От этой мысли Итянь ощутил прилив гордости. Дом отстроили благодаря деньгам, которые он присылал семье два раза в год. Даже когда они с Мали только-только переехали в Америку и расписывали недельный бюджет вплоть до самых мелких расходов, Итянь все равно отправлял матери чек. Иногда сумма едва превышала почтовые сборы за перевод, порой Мали показывала, как мало остается на жизнь им самим, и умоляла его отправить поменьше. Она протягивала руки, держа их ладонями вверх, и не сводила с него глаз. Видишь, ничего не остается. Как ей ответить, Итянь не знал. Для него забота представляла собой величину, которую невозможно поделить между теми, кто ему дорог.

У двери он замешкался. Его поднятая и сжатая в кулак рука дрожала. Он прижался лбом к новому деревянному полотну, почти ожидая услышать рычащий голос отца, в очередной раз напившегося среди бела дня. Вот-вот он распахнет дверь и, стряхнув с себя опьянение, скажет Итяню, что исчезновение – просто шутка, которую он устроил, потому что наконец-то решил его простить и заманить домой. Следом покажется и мать. Вытирая руки о передник, она извинится за обман. Они обнимутся, и все сойдутся на том, что шутка того стоила.

Из-за двери не доносилось ни звука. В конце концов Итянь дернул за железное кольцо. Дверь приоткрылась.

– Есть кто дома? – крикнул он в пустой дворик.

Итянь поразился тому, как легко, без малейших усилий, дались ему слова на родном диалекте.

* * *

Мать раздобрела, живот и грудь у нее округлились, кости будто уступили место плоти.
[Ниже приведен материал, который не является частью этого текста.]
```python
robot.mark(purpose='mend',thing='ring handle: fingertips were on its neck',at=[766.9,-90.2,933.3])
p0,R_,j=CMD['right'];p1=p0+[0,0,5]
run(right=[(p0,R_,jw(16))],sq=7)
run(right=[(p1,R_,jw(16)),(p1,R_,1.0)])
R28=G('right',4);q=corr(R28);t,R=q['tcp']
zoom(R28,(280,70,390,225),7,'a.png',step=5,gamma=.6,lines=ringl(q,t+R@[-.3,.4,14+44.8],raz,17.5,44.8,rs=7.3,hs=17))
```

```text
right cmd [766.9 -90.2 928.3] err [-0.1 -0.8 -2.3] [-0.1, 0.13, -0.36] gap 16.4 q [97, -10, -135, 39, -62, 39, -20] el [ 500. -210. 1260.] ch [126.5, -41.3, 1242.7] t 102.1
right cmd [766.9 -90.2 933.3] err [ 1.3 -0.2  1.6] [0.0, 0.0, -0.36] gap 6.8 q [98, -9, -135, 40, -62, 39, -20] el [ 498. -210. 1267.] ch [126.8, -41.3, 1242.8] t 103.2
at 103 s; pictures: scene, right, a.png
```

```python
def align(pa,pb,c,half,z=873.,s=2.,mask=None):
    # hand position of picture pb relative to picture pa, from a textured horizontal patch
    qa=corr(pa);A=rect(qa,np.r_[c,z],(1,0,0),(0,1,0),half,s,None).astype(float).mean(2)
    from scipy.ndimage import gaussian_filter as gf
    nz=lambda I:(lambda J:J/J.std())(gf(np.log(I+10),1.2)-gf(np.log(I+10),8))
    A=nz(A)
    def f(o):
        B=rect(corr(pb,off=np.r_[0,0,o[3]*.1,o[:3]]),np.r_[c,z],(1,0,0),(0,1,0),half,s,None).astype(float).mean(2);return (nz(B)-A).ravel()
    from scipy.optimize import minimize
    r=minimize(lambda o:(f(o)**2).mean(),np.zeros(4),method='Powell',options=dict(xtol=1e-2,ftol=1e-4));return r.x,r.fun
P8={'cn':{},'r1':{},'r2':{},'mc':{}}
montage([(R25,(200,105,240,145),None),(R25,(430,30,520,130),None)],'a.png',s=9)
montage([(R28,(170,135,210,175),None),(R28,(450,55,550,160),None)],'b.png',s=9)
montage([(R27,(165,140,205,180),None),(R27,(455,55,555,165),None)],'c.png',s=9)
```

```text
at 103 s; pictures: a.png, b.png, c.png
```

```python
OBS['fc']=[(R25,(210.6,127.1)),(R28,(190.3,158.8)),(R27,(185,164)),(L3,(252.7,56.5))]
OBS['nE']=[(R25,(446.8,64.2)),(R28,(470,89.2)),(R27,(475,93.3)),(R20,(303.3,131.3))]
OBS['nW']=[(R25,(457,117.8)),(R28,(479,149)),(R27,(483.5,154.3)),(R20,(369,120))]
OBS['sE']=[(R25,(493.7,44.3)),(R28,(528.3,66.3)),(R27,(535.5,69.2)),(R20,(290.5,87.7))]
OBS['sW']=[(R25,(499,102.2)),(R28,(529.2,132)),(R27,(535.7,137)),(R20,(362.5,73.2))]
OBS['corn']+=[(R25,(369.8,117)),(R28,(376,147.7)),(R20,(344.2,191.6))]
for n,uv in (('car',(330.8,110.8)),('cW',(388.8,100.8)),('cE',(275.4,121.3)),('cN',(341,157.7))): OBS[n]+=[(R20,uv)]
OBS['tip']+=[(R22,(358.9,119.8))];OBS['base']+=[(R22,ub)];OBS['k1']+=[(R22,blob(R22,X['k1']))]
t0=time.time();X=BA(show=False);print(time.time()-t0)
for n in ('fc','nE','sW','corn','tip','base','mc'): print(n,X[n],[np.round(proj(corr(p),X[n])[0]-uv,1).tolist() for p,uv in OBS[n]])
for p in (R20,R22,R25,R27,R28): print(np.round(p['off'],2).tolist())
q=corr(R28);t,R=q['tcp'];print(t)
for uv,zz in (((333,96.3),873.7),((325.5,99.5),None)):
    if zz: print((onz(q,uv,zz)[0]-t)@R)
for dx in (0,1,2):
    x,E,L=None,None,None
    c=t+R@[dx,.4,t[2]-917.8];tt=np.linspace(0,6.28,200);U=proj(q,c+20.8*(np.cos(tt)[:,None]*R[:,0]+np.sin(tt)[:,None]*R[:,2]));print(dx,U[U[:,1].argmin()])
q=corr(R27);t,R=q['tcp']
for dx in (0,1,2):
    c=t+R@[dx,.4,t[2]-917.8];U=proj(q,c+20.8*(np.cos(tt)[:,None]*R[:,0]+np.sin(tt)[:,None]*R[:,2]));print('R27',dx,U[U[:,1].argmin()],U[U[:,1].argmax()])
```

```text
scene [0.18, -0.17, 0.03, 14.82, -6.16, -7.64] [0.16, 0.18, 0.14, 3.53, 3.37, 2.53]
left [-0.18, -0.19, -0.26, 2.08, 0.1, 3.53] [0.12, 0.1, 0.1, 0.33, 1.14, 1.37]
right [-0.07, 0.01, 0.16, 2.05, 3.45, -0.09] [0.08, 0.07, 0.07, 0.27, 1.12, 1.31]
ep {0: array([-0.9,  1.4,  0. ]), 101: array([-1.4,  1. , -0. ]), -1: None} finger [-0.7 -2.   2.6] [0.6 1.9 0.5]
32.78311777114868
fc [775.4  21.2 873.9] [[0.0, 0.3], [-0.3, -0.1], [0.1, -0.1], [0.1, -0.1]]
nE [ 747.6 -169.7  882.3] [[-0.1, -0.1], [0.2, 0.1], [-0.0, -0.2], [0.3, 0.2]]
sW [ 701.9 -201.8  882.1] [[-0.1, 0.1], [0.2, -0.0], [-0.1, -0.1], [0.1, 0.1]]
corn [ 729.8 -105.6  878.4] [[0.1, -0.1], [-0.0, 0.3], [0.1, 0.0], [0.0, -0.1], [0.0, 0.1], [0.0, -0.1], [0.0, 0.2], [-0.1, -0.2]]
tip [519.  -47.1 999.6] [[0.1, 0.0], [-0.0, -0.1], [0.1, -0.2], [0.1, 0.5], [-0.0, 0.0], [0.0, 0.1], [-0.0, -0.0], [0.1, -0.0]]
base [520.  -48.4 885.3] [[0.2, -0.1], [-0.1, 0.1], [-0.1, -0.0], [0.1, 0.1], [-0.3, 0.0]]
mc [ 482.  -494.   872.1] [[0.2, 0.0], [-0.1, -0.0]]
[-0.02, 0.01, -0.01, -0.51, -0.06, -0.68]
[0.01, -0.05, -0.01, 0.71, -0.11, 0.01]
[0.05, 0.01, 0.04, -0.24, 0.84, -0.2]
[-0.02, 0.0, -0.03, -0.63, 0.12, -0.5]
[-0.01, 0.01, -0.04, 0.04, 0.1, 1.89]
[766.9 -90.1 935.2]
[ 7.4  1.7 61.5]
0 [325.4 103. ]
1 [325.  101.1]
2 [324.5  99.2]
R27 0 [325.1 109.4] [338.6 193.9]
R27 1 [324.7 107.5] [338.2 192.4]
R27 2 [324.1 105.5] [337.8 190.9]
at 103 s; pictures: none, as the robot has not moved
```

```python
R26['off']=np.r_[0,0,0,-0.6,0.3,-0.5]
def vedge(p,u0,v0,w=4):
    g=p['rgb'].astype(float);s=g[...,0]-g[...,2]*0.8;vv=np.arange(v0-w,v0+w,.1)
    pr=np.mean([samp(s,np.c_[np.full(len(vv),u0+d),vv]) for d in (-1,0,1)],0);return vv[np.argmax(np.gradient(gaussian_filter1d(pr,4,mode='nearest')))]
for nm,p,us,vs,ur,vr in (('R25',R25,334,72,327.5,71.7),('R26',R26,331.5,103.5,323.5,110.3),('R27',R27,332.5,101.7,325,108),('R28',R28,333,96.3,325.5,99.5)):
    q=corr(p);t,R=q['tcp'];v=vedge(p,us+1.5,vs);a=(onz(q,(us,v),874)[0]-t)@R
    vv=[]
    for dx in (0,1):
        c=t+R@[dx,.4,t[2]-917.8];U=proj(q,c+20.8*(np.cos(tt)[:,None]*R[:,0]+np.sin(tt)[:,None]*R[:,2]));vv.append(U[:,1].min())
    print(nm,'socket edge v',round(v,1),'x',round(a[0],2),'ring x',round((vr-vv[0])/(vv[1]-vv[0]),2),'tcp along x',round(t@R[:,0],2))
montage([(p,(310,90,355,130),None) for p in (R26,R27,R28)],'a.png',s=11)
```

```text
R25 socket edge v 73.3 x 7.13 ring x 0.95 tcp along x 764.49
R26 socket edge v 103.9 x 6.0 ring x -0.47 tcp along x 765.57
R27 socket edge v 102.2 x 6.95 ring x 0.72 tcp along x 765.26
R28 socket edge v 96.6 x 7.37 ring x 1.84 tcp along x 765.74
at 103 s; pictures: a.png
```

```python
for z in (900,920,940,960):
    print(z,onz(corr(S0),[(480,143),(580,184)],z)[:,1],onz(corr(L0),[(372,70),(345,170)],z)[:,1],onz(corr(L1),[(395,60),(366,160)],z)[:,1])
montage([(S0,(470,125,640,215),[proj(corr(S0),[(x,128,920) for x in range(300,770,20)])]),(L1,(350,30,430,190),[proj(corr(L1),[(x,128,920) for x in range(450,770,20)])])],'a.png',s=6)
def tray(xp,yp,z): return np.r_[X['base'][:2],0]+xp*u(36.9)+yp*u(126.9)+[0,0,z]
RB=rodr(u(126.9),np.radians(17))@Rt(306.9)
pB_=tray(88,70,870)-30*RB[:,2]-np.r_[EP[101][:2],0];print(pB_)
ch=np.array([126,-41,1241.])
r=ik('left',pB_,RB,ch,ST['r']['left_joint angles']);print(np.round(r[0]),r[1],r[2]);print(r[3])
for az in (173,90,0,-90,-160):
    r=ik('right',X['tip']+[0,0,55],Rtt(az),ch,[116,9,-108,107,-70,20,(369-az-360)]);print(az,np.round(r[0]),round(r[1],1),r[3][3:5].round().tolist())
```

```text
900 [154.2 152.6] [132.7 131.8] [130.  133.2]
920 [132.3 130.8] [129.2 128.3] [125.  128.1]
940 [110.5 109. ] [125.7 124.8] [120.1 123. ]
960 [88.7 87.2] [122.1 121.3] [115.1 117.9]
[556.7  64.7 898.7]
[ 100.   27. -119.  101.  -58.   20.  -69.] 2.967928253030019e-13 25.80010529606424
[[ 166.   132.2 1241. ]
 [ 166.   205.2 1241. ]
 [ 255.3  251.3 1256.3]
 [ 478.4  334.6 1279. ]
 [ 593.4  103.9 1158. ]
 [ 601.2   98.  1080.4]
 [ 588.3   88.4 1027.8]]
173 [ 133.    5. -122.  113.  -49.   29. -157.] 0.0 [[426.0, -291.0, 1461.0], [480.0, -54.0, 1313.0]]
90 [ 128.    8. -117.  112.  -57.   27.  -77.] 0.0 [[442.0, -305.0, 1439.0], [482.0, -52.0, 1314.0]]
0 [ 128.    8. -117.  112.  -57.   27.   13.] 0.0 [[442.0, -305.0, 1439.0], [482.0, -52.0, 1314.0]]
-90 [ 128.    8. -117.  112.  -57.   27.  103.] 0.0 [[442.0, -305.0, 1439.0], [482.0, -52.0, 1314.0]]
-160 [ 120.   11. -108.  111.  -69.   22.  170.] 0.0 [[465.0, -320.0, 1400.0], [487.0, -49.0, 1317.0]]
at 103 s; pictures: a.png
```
Мать уткнулась головой ему в плечо и погладила руки, словно для того, чтобы поверить в его приезд, ей непременно было нужно коснуться его. В воспоминаниях мать была выше, хотя этот ее новый облик вполне соответствовал его ожиданиям, а ее раздобревшее, но плотное тело было вполне под стать размашистым движениям и решительному голосу.

– Куда ж ты подевался?! – была первая ее фраза. – Я уж несколько дней тебя жду!

– Ма, сюда очень долго добираться.

– Ты ел? Я курицу вчера вечером зарезала – думала, ты вот-вот приедешь. Сейчас еду разогрею. Сколько ты за такси заплатил?

Она захлопотала, поставила кипятиться воду, отнесла его чемодан в спальню, и каждый раз, отходя от него хоть на пару секунд, она тут же возвращалась и задавала очередной вопрос.

Итянь не понимал, с чего начать. Отец пропал, но вот она мать – впервые за много лет рядом, живая, во плоти.

Пока мать кипятила воду для чая, Итянь не торопясь бродил по комнате. Он вдыхал знакомый запах – чеснока, пыли и работы. Комнаты мать по-прежнему содержала в чистоте. Вдоль стен все те же полки с выстроившимися на них банками с соленьями, рядом висят разделочные ножи и доски да старые, некоторые еще восьмидесятых годов, календари. В центре потрепанный постер – залитый таинственным светом горный пейзаж. Место, куда им никогда не попасть. Итяня поражала неприкрытая практичность этого жилища, так не похожего на американские дома, где главное – возможность уединиться и личное пространство. Услышав впервые словосочетание “жилая комната”, он, помнится, растерялся, ведь на самом-то деле все элементы жизни – стряпня, еда, сон – прятались за дверями. Настоящая жилая комната здесь – в этом старом доме, где ее никто так не называет, да тут и понятия такого просто нет.

Они с матерью уселись пить чай. Стоявший посреди комнаты стол был таким высоким, что Итянь чувствовал себя коротышкой. Мать неловко примостилась сбоку на деревянной скамье – она никогда не позволяла себе толком отдохнуть. Итянь неожиданно подумал, что последние несколько дней мать живет в этом доме одна – впервые в жизни одна.